Sorry to say this, but be careful you don't turn into my late MIL! Everyone used to tiptoe around her do things to 'please her face', but they didn't really want to be with her, and got it over with as quickly as possible. Deep down, she knew that, and she was a very unhappy woman, because she knew it was only guilt that made the family dance around. Don't be like her. Be genuinely happy for your daughter, and, by the way, you didn't pay for the baby - they made it themselves!

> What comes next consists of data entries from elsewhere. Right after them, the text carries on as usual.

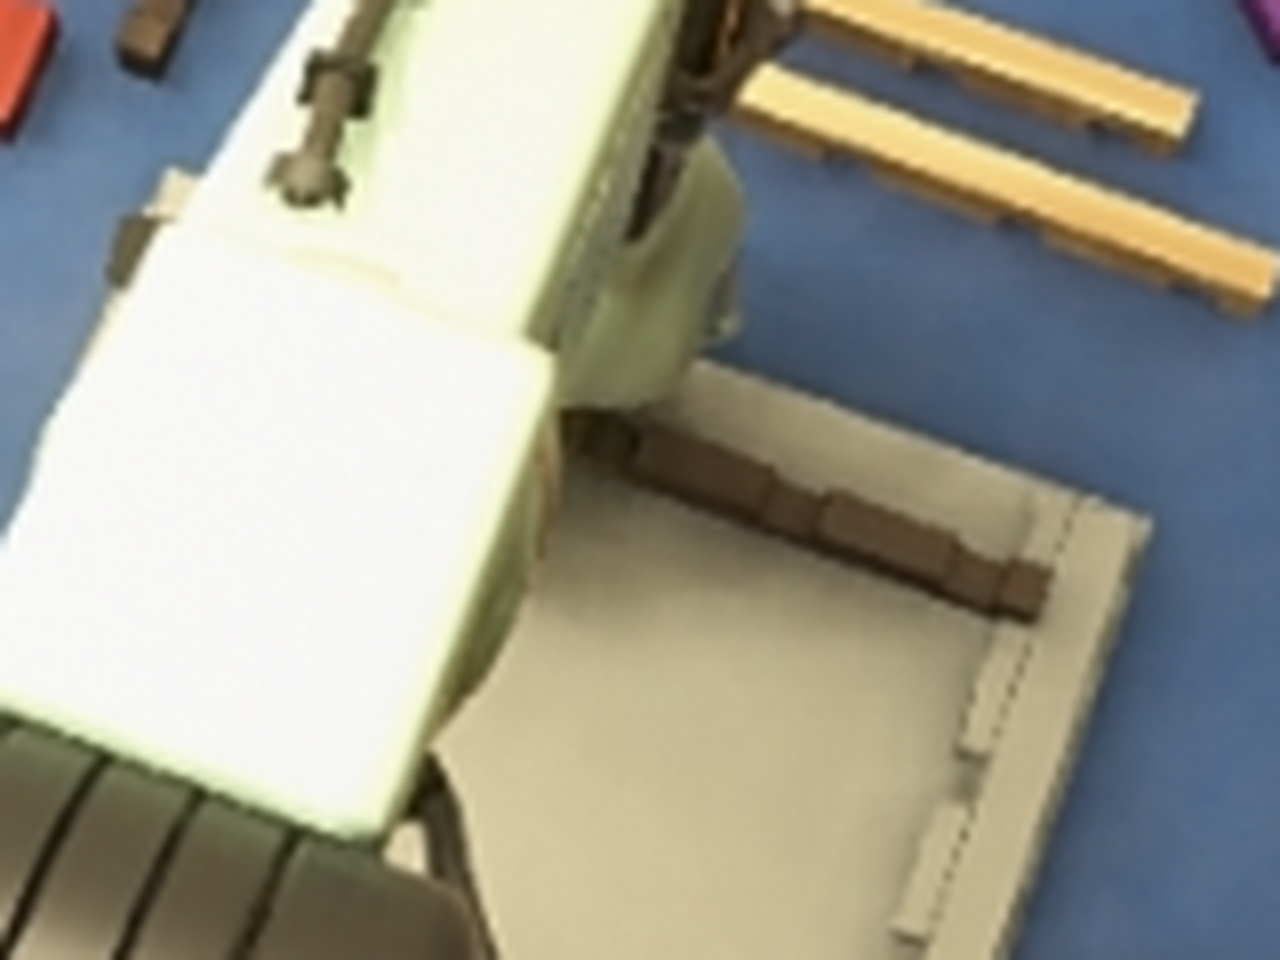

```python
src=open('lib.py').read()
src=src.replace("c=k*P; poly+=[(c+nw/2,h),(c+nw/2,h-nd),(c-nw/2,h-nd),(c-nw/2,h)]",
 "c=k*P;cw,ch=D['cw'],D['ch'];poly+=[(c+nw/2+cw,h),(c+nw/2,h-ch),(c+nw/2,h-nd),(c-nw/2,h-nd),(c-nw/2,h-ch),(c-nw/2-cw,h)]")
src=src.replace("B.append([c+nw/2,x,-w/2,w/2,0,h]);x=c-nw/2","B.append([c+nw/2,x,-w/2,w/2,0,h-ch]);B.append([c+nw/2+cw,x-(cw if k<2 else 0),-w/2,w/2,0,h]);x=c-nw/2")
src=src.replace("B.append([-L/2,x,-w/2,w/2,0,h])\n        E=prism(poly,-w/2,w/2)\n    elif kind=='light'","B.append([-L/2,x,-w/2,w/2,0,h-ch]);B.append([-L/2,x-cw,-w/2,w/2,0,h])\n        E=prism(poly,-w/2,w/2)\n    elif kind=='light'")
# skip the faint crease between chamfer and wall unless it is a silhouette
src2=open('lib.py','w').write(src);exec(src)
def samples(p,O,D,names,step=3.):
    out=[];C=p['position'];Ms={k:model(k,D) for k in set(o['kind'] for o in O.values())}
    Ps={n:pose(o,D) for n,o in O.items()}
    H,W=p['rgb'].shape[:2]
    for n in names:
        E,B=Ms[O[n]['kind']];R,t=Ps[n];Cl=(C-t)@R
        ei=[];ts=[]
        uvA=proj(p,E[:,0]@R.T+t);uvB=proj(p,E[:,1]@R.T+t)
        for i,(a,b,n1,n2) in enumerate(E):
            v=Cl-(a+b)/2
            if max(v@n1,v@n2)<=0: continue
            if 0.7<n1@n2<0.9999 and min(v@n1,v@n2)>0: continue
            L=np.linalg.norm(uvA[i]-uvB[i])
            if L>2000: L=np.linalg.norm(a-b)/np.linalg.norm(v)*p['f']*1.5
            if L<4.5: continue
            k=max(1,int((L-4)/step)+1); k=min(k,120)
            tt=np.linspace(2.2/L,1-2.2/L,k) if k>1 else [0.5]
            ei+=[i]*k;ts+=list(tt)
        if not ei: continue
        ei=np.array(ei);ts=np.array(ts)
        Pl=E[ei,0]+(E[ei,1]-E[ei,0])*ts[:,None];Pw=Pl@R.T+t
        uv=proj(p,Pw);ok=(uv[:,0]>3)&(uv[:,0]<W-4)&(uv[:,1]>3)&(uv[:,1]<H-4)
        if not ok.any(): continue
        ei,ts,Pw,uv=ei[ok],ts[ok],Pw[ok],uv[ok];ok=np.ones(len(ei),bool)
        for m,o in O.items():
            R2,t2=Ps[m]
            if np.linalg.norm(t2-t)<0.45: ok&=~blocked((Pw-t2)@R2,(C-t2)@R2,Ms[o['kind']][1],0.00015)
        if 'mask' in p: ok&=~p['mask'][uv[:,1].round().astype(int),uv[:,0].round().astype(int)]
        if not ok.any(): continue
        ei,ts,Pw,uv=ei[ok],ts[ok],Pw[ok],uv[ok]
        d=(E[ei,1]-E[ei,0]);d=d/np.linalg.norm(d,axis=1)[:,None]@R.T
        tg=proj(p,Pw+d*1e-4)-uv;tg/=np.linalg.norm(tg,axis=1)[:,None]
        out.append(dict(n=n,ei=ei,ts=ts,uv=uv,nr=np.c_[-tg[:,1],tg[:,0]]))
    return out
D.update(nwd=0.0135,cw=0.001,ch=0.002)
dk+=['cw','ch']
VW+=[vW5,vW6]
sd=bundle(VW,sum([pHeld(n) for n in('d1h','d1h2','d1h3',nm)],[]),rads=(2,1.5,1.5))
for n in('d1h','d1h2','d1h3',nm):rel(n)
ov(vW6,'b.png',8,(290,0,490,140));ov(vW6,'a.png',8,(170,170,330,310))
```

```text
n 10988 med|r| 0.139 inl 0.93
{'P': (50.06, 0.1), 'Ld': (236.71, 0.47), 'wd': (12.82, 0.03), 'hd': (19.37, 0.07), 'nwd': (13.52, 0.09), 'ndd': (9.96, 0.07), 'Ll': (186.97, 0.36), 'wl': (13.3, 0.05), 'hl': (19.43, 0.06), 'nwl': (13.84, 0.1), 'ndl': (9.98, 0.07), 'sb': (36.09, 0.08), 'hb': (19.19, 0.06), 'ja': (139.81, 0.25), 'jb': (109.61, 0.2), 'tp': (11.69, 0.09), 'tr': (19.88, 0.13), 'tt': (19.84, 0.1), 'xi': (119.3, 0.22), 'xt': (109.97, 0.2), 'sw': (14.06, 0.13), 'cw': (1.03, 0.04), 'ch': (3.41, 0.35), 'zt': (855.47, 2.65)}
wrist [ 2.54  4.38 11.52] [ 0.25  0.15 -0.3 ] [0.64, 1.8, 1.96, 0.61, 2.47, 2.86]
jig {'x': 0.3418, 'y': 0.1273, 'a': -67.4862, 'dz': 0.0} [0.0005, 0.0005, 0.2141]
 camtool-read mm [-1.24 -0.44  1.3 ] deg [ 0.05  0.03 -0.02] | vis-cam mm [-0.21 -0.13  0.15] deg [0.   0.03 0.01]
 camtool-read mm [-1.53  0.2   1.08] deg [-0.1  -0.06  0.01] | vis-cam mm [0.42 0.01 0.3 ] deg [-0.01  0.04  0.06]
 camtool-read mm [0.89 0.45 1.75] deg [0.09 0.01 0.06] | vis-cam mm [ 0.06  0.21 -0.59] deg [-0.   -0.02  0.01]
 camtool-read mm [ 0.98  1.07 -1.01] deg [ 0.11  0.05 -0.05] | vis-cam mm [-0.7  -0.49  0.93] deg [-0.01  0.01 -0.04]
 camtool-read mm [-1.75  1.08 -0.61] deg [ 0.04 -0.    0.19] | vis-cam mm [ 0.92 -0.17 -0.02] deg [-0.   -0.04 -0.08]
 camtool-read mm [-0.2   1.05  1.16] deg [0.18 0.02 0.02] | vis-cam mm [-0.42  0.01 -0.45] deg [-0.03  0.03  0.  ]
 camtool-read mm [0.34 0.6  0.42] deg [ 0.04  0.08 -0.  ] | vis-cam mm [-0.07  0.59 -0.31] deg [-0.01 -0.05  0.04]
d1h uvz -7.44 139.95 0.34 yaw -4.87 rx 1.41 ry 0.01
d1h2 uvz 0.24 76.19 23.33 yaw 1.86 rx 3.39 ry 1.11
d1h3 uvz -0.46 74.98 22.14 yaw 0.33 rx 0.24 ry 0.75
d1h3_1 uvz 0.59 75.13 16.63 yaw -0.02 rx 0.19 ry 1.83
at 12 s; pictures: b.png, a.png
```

seadragon Wed 04-Mar-20 09:55:56

@rosenoir - well said.

jaylucy Wed 04-Mar-20 09:56:30

Sorry but it is for one year! I would expect that your DD and her OH want to celebrate that they are at last parents just the three of them, what is wrong with that?
Your comment that you paid for the IVF sounds almost as if you bought and paid for the baby so expect recompense for your outlay. Sorry if that sounds harsh, but commenting about who paid for the treatment didn't need to be said - if anyone else had donated to the cause, does that mean that they would have got first dibs with the child???
Let this couple have their special first day after what must have been a gruelling ordeal for them both - at least your other daughter will be with you. There are other mothers who would love dearly to have any family at all with them - distance or bereavement may make it impossible.
You are lucky!

Lancslass1 Wed 04-Mar-20 09:58:59

Yes you are being unreasonable.
Incidentally it is Mothering Sunday not Mother’s Day

Lxrl Wed 04-Mar-20 09:59:30

How horrible it must be for your daughter for you to hold the IVF above her head to guilt her into doing the things you want her to do!